Sidley Austin and the company’s other advisers — including consultants at Alvarez & Marsal — rushed to launch their own inquiry. 

Yet before they could determine who was culpable, and what had exactly taken place, the company ran out of cash.

At the start of September, it became clear Tricolor would need to liquidate instead of going through an orderly bankruptcy. 

This month it laid off nearly all of its roughly 1,500 employees.

“It was so crazy when we realised the scale of it,” said one person who worked closely with the company in its final days. 

“We had a fraction of the money we were told we had. 

Creditors were beating down the doors. 

It was all around a very stressful situation.”

Some of Wall Street’s most credible lenders and rating agencies had given the company an implicit seal of approval in recent months.
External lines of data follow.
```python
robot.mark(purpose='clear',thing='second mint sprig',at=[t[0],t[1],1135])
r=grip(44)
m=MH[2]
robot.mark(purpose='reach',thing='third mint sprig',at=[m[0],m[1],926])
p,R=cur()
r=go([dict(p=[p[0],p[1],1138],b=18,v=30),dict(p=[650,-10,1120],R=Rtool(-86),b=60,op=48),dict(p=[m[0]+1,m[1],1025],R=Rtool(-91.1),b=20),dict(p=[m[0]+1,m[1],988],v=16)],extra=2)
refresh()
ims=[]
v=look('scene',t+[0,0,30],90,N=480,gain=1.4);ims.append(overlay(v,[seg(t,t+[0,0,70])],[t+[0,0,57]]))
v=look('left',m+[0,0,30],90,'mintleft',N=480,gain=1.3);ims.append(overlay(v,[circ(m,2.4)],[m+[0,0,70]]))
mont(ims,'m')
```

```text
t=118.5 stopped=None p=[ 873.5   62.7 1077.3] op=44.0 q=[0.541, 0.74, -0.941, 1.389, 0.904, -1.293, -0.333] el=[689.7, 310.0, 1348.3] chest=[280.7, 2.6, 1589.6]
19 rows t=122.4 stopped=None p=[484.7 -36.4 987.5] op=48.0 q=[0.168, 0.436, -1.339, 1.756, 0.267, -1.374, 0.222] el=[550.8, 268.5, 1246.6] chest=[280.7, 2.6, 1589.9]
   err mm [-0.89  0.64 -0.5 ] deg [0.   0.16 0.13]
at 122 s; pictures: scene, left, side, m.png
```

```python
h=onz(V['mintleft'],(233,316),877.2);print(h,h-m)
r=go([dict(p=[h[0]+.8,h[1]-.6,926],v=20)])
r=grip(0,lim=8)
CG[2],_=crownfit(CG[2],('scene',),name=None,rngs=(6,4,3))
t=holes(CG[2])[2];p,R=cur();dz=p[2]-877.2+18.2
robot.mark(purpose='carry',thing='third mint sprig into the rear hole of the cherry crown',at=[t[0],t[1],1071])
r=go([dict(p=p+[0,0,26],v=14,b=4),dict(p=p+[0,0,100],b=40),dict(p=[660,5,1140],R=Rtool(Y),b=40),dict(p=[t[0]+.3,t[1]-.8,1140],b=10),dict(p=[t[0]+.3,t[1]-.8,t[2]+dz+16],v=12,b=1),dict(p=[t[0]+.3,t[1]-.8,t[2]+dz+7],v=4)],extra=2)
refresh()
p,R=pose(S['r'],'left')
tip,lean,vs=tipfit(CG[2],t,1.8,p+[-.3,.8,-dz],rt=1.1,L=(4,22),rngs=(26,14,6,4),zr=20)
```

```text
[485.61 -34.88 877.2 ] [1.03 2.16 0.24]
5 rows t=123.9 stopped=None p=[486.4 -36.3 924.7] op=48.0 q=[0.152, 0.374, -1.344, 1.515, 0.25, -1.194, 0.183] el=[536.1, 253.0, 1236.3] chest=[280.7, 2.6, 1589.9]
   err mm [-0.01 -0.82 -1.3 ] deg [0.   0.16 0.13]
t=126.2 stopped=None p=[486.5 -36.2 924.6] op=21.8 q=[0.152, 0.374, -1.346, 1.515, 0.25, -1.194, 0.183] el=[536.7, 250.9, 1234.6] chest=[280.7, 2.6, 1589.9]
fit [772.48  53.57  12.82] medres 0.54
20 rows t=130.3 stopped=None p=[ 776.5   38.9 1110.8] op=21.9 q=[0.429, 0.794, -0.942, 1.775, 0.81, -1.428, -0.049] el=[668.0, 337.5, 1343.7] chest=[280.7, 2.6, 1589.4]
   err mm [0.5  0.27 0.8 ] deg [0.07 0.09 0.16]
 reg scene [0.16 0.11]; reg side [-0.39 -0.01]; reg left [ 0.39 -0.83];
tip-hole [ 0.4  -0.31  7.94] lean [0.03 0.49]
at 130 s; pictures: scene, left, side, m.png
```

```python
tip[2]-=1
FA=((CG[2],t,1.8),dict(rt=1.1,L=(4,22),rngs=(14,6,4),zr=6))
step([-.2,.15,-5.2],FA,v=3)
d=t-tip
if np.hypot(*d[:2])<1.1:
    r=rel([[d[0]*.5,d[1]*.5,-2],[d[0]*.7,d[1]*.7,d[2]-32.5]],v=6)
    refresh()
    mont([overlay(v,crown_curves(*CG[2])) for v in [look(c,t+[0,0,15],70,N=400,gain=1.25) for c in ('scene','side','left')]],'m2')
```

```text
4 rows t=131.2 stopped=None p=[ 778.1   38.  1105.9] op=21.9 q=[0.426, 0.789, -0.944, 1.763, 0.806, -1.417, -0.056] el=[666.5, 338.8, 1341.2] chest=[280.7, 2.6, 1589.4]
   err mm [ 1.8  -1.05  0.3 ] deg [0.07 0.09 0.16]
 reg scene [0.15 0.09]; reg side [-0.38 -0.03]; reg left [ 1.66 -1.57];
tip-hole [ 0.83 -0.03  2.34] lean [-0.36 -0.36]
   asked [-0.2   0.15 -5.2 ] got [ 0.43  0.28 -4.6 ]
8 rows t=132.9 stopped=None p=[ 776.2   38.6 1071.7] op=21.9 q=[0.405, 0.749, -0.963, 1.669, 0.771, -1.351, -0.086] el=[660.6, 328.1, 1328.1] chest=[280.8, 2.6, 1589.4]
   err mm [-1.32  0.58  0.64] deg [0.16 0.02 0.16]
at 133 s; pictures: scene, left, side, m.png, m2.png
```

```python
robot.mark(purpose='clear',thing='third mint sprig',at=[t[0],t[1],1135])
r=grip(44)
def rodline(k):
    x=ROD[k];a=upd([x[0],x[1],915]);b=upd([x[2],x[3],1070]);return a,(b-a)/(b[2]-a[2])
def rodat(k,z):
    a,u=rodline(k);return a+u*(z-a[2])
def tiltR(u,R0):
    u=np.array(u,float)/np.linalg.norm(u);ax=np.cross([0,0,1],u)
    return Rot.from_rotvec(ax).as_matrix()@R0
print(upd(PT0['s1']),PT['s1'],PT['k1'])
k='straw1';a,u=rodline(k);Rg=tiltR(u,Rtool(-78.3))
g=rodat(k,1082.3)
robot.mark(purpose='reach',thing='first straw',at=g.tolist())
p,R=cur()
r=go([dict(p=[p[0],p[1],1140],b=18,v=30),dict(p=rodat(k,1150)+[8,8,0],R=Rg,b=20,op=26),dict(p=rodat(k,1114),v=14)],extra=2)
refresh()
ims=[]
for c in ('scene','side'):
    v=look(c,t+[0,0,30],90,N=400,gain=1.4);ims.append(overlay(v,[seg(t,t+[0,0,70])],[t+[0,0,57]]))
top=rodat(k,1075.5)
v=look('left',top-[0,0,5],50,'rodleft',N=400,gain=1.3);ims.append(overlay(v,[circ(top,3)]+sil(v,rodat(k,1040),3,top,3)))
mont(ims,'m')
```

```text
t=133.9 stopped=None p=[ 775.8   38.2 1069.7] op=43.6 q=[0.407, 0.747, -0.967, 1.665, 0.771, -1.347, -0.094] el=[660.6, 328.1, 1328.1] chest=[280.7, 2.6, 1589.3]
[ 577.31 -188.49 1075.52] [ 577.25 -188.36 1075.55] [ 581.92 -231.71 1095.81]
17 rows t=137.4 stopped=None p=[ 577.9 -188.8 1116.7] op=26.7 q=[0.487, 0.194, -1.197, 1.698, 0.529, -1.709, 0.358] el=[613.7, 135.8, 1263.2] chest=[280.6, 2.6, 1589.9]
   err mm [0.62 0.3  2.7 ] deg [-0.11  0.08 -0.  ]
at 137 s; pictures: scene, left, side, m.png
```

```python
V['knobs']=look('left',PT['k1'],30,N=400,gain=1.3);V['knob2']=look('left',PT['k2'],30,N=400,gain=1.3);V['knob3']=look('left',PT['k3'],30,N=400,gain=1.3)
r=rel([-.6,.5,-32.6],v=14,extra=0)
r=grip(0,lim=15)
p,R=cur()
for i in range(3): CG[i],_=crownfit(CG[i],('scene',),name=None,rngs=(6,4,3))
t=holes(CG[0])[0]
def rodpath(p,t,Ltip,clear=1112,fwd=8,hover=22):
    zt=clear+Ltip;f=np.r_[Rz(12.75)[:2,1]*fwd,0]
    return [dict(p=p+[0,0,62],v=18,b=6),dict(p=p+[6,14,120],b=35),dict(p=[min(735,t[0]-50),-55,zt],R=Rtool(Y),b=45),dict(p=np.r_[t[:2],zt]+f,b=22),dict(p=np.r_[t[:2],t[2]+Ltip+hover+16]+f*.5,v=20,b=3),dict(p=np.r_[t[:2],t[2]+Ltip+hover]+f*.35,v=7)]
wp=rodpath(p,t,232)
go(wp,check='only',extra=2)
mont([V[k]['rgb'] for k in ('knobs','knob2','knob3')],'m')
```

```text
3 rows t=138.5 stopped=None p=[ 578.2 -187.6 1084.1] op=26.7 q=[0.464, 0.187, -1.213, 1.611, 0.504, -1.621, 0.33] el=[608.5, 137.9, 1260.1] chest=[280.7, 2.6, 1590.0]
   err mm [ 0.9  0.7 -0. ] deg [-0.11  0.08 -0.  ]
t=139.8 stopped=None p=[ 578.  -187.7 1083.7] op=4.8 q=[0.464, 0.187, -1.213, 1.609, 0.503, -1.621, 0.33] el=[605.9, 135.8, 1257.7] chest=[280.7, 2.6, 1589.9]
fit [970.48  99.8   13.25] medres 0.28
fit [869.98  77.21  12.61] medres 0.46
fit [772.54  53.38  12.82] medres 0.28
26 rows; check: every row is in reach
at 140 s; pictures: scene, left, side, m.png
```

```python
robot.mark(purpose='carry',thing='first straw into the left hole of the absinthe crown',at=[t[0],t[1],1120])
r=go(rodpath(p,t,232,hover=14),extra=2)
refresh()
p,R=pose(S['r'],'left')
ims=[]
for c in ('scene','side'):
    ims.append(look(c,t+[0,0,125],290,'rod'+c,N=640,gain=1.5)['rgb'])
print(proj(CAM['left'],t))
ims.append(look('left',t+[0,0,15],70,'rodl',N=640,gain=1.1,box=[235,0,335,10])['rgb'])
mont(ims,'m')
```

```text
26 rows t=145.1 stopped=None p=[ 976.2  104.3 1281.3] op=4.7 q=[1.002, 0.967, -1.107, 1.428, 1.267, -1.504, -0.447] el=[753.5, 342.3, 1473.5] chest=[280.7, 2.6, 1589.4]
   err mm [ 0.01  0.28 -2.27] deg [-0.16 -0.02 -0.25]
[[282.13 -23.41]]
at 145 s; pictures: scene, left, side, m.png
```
Tricolor’s biggest lenders — JPMorgan, Barclays and Fifth Third — lent hundreds of millions of dollars to the company in recent years. 

Other secured lenders listed in Tricolor’s bankruptcy filings include an entity affiliated with MassPRIM, the Massachusetts state pension fund which manages $115bn, and Triumph Financial, a community bank with about $6.5bn in assets.

Triumph said it was “working to secure its vehicle collateral” on a $61mn loan facility, of which it holds approximately $23mn. 

It declined to comment further. JPMorgan and regional bank Fifth Third have about $200mn worth of exposure each, the FT previously reported.

The subprime auto lender also soon became a darling of the rush into environmental, social and governance investments. 

BlackRock put $90mn behind Tricolor in 2021, touting it as one of the asset manager’s first commitments in its “impact opportunities” strategy and for its use of artificial intelligence.

“It’s nonsense that it’s so heavily touted as an ESG” investment, said Dubitsky. 

“It’s either a neutral product or a predatory product.”

This year, Tricolor also had its bonds rated by firms like Kroll Bond Rating Agency and S&P Global Ratings, which both blessed the least risky tranches with triple A and double A ratings, respectively.

Wall Street quickly ingested those bonds. 

Major asset managers like Charles Schwab, Pimco and Capital Group snapped them up for their funds, according to regulatory filings.

Like Hernandez, the borrower for the Chevrolet Trailblazer sitting in a reconditioning lot, the banks and investors who had taken part in Tricolor’s lending machinery are now left to wonder how severe their losses will be. 

KBRA, the rating agency, said last week it had been unable to reach the company in its efforts to quantify the wreckage. 

JPMorgan, BlackRock, Sidley Austin, Pimco, Capital Group and FTI declined to comment. 

Tricolor, Alvarez & Marsal and Charles Schwab were not immediately available for comment.